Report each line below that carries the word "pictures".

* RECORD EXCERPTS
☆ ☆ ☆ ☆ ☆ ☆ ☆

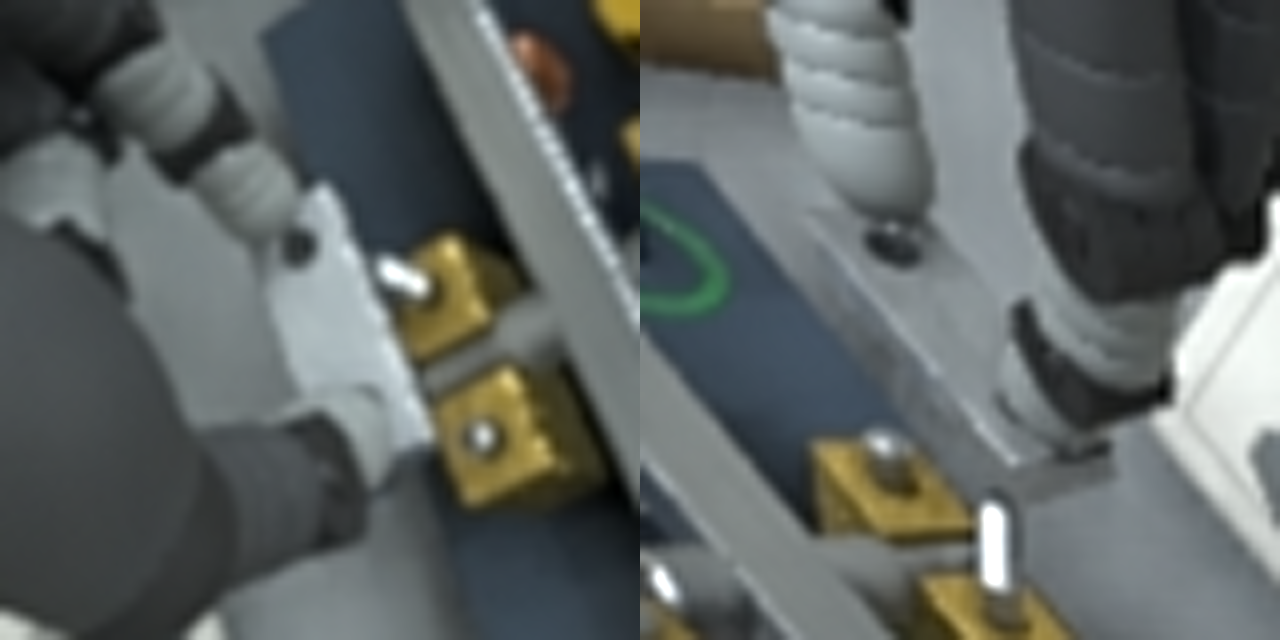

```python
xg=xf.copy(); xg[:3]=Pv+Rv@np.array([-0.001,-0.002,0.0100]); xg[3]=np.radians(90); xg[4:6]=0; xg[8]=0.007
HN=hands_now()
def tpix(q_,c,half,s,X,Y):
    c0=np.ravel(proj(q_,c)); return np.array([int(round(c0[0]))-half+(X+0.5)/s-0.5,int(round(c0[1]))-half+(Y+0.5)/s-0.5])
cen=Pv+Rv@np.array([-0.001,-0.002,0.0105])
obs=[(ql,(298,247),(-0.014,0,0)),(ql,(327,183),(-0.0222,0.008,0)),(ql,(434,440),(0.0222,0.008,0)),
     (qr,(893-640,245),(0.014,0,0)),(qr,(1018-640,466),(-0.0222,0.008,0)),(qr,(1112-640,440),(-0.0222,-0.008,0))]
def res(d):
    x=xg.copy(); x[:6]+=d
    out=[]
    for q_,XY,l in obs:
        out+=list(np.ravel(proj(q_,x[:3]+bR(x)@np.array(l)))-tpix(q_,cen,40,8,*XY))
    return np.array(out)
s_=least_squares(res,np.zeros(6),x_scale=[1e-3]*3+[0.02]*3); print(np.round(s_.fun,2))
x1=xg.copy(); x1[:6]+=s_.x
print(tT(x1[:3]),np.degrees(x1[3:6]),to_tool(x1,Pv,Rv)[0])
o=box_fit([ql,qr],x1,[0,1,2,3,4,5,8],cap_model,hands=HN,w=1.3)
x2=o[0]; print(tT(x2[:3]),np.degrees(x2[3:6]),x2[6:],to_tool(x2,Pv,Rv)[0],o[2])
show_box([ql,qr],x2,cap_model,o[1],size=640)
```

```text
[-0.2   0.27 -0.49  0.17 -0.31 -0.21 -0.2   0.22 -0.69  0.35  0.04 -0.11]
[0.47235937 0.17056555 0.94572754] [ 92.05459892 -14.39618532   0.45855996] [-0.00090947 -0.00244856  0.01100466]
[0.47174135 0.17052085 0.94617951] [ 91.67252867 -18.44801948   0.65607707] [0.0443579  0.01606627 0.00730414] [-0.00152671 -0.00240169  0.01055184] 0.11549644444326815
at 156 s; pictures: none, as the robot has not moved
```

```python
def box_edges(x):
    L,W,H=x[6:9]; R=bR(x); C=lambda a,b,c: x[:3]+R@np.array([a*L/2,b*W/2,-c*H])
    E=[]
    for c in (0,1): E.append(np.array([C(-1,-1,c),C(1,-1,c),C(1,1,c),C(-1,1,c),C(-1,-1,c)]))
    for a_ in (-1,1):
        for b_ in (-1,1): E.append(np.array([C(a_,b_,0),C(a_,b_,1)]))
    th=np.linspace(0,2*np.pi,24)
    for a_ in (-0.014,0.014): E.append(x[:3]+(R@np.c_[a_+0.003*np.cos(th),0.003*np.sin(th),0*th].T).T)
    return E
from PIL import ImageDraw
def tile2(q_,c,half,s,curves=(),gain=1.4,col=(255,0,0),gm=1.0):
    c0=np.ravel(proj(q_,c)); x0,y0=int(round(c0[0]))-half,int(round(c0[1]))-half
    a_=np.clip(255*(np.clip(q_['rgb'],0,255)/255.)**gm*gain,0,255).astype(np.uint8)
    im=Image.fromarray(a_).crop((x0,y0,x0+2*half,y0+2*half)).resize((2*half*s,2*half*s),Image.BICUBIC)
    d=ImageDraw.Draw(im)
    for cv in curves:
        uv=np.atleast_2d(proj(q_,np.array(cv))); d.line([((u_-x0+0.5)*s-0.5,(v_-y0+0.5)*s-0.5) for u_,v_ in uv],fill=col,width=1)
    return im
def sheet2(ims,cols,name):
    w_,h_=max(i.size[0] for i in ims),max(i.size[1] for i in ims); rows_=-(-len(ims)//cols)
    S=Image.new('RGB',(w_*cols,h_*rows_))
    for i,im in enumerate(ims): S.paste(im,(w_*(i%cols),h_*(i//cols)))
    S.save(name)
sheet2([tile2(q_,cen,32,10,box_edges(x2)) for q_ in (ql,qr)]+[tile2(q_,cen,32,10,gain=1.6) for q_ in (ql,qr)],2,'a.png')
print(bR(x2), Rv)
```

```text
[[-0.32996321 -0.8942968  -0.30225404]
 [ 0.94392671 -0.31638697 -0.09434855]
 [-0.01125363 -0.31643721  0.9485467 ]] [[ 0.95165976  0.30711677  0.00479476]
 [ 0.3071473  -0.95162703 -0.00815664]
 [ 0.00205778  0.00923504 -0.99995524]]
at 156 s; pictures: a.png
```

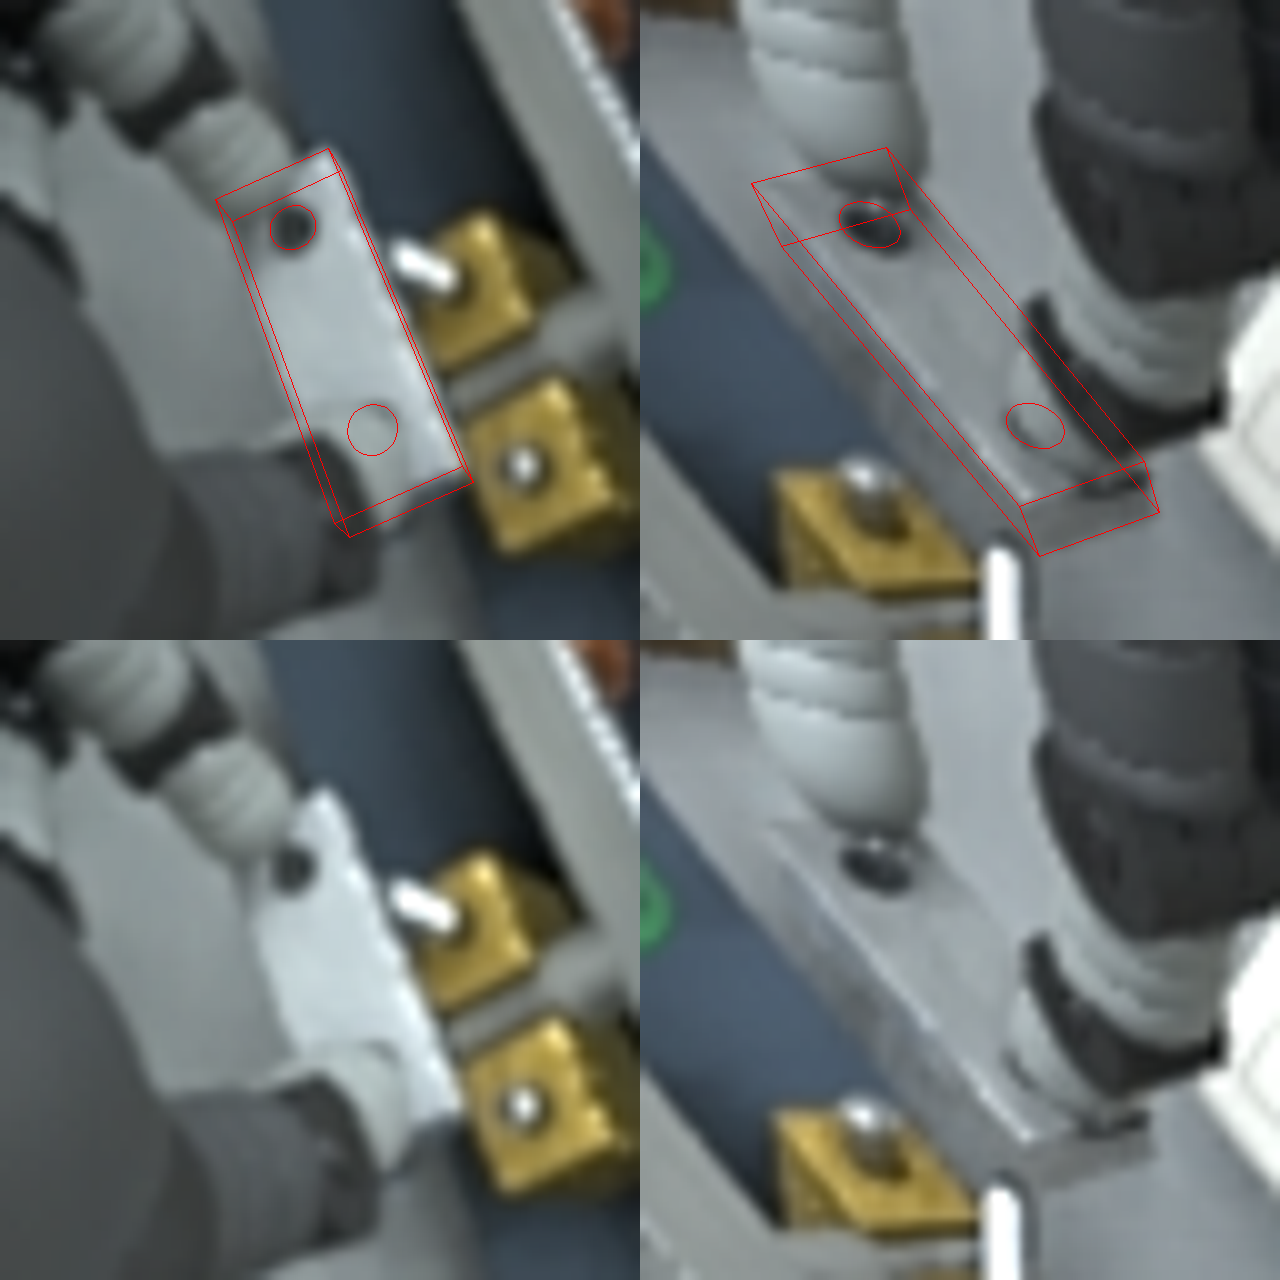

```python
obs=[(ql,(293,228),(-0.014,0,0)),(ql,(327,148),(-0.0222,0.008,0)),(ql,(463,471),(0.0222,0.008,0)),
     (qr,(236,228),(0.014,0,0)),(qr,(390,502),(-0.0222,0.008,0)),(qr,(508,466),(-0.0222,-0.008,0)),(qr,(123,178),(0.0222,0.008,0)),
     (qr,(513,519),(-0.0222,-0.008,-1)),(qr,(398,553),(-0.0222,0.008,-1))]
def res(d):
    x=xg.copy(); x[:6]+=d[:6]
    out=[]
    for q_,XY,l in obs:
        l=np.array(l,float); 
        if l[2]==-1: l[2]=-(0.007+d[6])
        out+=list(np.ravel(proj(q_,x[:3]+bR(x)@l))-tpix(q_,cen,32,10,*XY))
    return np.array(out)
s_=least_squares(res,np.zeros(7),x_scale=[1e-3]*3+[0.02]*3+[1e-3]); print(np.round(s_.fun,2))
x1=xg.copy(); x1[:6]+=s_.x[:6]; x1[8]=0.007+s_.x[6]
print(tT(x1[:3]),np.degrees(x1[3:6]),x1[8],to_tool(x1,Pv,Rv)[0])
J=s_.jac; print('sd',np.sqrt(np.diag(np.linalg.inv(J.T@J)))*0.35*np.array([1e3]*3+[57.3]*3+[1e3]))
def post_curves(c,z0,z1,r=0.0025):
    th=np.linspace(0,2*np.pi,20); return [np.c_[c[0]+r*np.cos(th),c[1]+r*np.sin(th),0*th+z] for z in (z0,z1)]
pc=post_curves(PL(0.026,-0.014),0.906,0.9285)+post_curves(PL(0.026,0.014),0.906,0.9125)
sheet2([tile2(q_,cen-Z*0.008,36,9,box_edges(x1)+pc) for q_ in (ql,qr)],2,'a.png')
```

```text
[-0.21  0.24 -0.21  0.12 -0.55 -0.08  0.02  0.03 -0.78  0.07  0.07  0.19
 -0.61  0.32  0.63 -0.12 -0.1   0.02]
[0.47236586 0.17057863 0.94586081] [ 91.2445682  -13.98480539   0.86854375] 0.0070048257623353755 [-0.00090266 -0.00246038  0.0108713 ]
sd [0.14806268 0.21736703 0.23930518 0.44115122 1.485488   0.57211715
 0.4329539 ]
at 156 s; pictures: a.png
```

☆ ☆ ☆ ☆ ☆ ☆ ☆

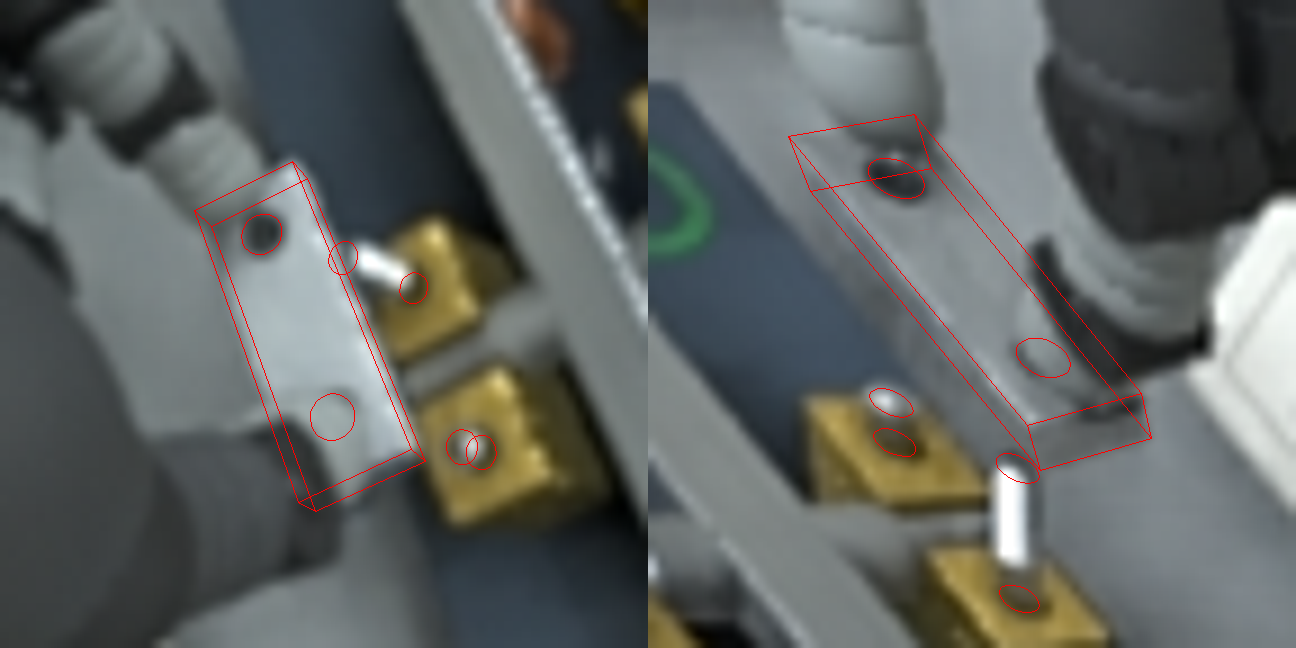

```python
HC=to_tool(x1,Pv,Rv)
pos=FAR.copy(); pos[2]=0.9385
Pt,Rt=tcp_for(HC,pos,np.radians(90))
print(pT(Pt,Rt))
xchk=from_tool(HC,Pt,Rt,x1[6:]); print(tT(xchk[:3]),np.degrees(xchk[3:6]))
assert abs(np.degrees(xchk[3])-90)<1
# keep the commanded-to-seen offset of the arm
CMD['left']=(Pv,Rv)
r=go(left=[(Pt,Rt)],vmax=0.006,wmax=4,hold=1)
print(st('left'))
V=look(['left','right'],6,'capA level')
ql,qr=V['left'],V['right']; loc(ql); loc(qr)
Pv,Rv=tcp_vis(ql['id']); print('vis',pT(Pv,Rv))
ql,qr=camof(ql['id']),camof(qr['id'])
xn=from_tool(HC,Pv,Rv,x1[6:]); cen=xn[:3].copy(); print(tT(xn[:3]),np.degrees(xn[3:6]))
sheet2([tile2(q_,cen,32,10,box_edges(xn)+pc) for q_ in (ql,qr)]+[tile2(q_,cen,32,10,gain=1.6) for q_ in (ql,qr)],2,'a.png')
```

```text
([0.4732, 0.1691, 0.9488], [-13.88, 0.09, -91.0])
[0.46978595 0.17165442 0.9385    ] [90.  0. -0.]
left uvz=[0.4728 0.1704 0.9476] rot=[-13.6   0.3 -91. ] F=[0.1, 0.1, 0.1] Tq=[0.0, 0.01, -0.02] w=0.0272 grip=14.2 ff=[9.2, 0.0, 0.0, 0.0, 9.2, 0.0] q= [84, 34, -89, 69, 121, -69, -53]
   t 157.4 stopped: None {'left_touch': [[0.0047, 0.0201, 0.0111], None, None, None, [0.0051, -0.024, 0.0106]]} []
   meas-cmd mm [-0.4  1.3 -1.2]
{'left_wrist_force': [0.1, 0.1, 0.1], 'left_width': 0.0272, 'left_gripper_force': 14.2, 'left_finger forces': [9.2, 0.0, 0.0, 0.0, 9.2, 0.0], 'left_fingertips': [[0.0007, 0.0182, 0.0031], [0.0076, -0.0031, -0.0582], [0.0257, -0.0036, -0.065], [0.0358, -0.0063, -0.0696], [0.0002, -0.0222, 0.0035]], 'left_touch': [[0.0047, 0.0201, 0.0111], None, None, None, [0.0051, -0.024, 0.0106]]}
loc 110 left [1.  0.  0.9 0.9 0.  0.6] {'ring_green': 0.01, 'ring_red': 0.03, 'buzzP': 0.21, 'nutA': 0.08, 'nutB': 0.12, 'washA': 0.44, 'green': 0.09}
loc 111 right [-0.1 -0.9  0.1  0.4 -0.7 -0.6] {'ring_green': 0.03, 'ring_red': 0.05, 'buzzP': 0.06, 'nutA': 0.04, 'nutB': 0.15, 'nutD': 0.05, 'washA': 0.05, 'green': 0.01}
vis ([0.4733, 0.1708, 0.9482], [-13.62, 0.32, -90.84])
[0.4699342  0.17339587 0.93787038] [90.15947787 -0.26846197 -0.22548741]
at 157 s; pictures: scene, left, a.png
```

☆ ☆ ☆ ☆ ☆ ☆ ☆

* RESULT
at 156 s; pictures: none, as the robot has not moved
at 156 s; pictures: a.png
at 156 s; pictures: a.png
at 157 s; pictures: scene, left, a.png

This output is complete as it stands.